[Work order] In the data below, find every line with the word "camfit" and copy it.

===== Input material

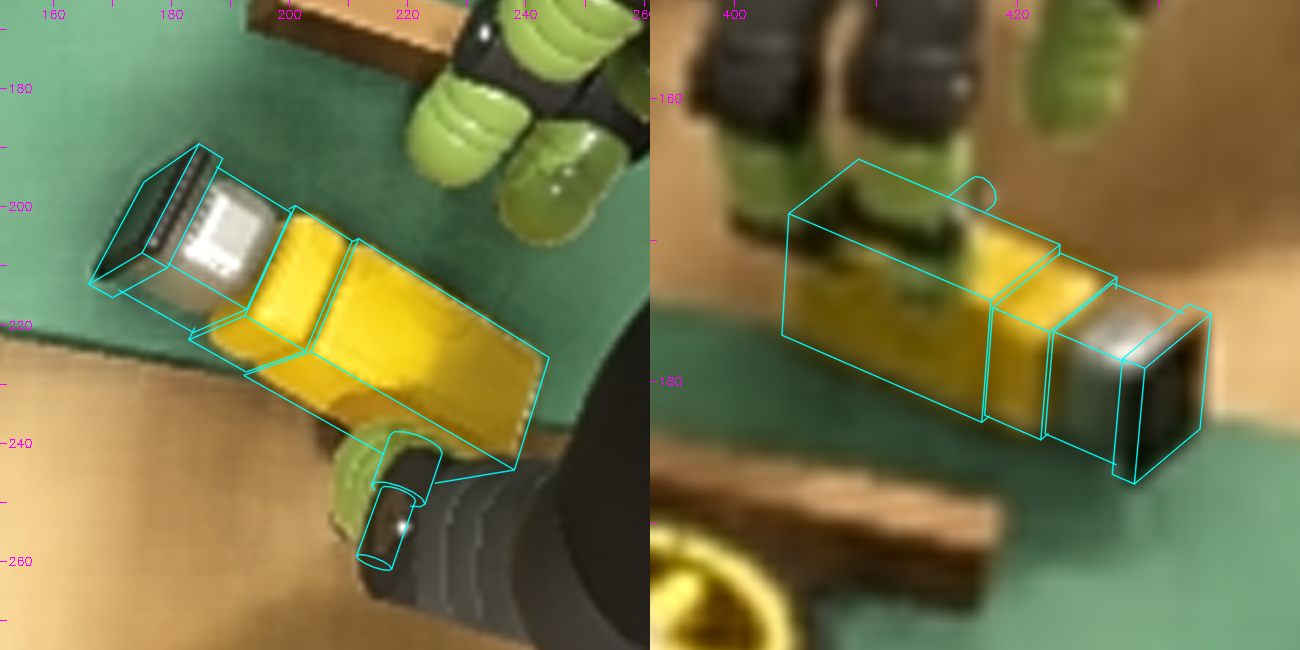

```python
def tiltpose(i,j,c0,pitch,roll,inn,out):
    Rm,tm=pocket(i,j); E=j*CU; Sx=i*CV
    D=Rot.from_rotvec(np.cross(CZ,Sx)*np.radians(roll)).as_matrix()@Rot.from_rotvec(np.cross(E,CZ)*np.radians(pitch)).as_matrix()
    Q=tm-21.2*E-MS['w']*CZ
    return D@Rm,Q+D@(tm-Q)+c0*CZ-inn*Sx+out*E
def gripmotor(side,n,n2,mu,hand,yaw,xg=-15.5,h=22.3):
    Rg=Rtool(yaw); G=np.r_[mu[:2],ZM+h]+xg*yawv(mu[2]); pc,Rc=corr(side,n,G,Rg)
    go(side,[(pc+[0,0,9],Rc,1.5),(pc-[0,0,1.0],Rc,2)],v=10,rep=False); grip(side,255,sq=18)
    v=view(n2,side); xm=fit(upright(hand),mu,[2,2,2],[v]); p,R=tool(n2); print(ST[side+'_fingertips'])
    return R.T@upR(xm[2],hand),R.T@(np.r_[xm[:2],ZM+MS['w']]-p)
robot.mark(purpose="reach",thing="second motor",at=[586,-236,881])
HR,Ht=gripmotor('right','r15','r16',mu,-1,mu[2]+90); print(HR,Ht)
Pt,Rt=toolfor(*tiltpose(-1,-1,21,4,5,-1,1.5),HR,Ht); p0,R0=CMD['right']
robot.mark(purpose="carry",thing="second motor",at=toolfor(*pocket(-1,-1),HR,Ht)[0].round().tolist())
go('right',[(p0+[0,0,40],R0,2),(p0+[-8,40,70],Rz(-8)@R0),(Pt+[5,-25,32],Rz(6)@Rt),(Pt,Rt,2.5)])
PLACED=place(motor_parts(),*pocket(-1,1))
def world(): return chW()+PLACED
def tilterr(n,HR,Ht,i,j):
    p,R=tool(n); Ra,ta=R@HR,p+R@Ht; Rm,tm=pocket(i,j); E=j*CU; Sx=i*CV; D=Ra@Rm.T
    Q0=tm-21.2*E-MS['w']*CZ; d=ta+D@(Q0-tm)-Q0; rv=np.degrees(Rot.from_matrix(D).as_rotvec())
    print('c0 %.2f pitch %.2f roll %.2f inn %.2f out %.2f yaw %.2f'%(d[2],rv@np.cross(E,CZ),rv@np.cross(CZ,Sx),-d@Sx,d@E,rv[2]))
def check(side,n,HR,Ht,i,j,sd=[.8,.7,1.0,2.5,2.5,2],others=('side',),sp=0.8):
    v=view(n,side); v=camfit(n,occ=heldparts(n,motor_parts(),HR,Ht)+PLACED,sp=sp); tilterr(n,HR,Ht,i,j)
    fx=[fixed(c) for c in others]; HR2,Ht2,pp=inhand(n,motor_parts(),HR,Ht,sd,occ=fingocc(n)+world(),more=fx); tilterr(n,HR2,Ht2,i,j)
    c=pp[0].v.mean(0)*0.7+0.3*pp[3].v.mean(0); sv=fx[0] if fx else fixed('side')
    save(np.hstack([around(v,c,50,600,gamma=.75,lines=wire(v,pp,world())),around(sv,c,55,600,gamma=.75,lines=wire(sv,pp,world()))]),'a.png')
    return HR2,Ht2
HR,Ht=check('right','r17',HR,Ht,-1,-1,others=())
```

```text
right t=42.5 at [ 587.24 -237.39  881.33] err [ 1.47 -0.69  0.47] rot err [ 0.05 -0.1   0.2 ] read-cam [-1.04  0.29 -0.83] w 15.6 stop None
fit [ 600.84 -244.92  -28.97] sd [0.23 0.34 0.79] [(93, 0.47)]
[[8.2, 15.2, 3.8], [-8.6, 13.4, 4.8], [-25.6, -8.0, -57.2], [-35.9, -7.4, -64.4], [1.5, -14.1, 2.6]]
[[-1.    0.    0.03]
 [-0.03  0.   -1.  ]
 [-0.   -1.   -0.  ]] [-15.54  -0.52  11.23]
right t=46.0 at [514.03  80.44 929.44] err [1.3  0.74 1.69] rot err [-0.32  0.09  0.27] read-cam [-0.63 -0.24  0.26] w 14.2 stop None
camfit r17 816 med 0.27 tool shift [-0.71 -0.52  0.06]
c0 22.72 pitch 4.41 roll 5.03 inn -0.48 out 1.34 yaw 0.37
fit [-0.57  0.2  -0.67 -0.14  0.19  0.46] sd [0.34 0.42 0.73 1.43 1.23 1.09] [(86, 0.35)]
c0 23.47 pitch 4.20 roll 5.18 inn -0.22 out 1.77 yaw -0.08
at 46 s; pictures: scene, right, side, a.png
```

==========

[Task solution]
    v=view(n,side); v=camfit(n,occ=heldparts(n,motor_parts(),HR,Ht)+PLACED,sp=sp); tilterr(n,HR,Ht,i,j)
camfit r17 816 med 0.27 tool shift [-0.71 -0.52  0.06]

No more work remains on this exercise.